If your answer is: YES … you’re probably looking at this website! 👍🏻
Being Aware of Non-British Online Therapy
You might prefer a therapist who is British, operating from England. But how do you judge if the service you’re looking at provides this?
There are a number of services currently marketing themselves heavily – that are not British. This is fine, except they’re not being clear about this… at all!
Click to read my article Tips for Recognising Non-British Therapy Services…
About Dean Richardson MNCPS (Accred/Reg)
You could choose any couple / group counsellor…
Given that this will be the most intimate and vulnerable you could feel alongside your partner(s), you would want a skilled professional whose experience and specialism you could trust; whose focus would be upon your distinct relationship. Your couple, throuple or group relationship will be in good hands with Dean. He works from Great Britain, is Independent of "box 'em/shift 'em" therapy services, and identifies as a gay couple counsellor. He's also easily payable in pounds sterling! Dean already had an impressive 17 years actual video "webcam" experience - way before the first British emergency began (when suddenly many counsellors added a Video option to their portfolio, having not practised so previously! 🤔).
What makes Dean Distinct
- Dean is sensitive and effective to your sexuality / gender-identity and intimate ways of relating to each other. You'll discover quickly that Dean is an informed member of your own community.
- Dean demonstrates adept skills with lesbian, gay, bisexual, asexual, fluid, mixed sexuality and same-or-mixed gender relationships having over 25 years' experience as a counsellor.
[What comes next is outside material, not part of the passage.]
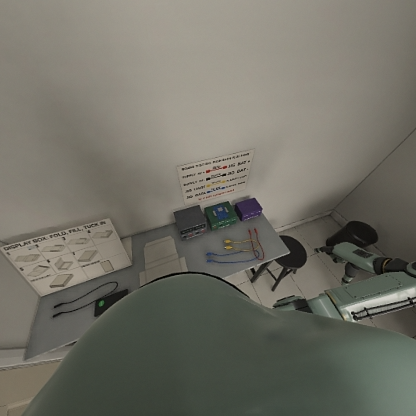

- Dean avoids taking a the role of "all-knowing expert" (whether requested or projected onto him by the clients). "Experts" tell you what to do, do not learn very well from others, and struggle to adapt to new situations. A couple counsellor must be curious, adaptive, and ask questions from a "not knowing" position so that the relationship in counselling benefits from re-examination.
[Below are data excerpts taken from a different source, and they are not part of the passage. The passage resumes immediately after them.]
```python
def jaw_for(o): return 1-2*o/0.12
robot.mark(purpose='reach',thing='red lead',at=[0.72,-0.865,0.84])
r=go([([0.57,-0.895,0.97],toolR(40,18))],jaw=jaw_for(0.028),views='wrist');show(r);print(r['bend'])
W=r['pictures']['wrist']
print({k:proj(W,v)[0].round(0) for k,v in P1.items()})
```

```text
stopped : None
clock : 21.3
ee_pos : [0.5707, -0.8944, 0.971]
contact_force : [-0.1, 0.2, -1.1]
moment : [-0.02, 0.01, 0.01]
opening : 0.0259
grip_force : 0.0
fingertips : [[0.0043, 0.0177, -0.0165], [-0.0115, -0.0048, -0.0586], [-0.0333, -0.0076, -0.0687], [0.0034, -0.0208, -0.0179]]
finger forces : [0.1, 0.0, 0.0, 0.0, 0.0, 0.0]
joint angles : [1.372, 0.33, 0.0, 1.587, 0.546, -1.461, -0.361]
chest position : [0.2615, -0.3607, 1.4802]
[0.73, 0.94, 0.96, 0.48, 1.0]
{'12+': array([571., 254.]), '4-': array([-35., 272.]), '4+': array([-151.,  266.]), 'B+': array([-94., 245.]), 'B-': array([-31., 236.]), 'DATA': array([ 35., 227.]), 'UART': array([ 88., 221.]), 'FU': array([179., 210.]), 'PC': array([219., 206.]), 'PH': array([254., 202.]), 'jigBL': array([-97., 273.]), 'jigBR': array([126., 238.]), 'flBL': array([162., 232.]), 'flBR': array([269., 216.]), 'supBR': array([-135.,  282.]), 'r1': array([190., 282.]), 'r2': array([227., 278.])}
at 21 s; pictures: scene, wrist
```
- Dean speaks plain English (and can swear like a virtuoso if you like, or not at all if you prefer). He works cooperatively with your relationship (no unnecessary silence, or just "hmms...").
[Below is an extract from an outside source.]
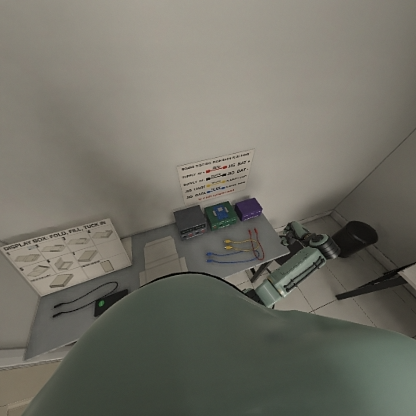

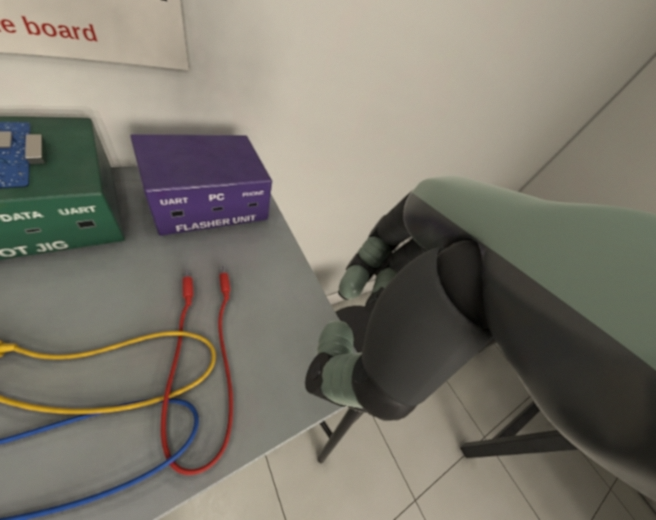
- Dean was originally accredited by his first professional body 15 years ago; he is now an accredited registrant with The National Counselling and Psychotherapy Society. Accreditation is a valued recognition of a counsellor's substantial experience. Dean is also a member of the Psychotherapy and Counselling Union of Great Britain.
- Dean is a British Counsellor working from the South of England. Unlike other counselling services operating from abroad Dean is registered, accredited, insured & supervised from within England (not from abroad).
If any of this resonates with you and your partner(s), you should probably meet with the Gay Relationship Counsellor: Dean Richardson MNCPS (Accred/Reg) via Zoom, Skype, Whatsapp and other secure, reliable video conferencing media.
Dean focuses on LGBT/QIA+ relationships as a specialty in therapy. He works with individuals, couples and small groups. Plus, he's qualified to a postgraduate level (Chichester PG Diploma in Psychodynamic / Systemic Couple Counselling, IGA National Foundation in Group Counselling), and works as a private practice counsellor employing 25+ years experience*.
(*Very Important: not all counsellors have such specific skills for working with couples nor groups. Those who are initially trained to use common "Individual" Counselling skills have no experience in working therapeutically with relationships. Such counsellors may try, perhaps out of misplaced goodwill, to employ "individual" techniques (multiplied by 2) but the couple or group will find that the approach is ineffective. Simply put: it's the wrong approach; your relationship is not part of the counsellor's primary theoretical framework. Remember always to ask your potential counsellor: "what qualifies you to work with our relationship?" and trust your instincts based on what you hear.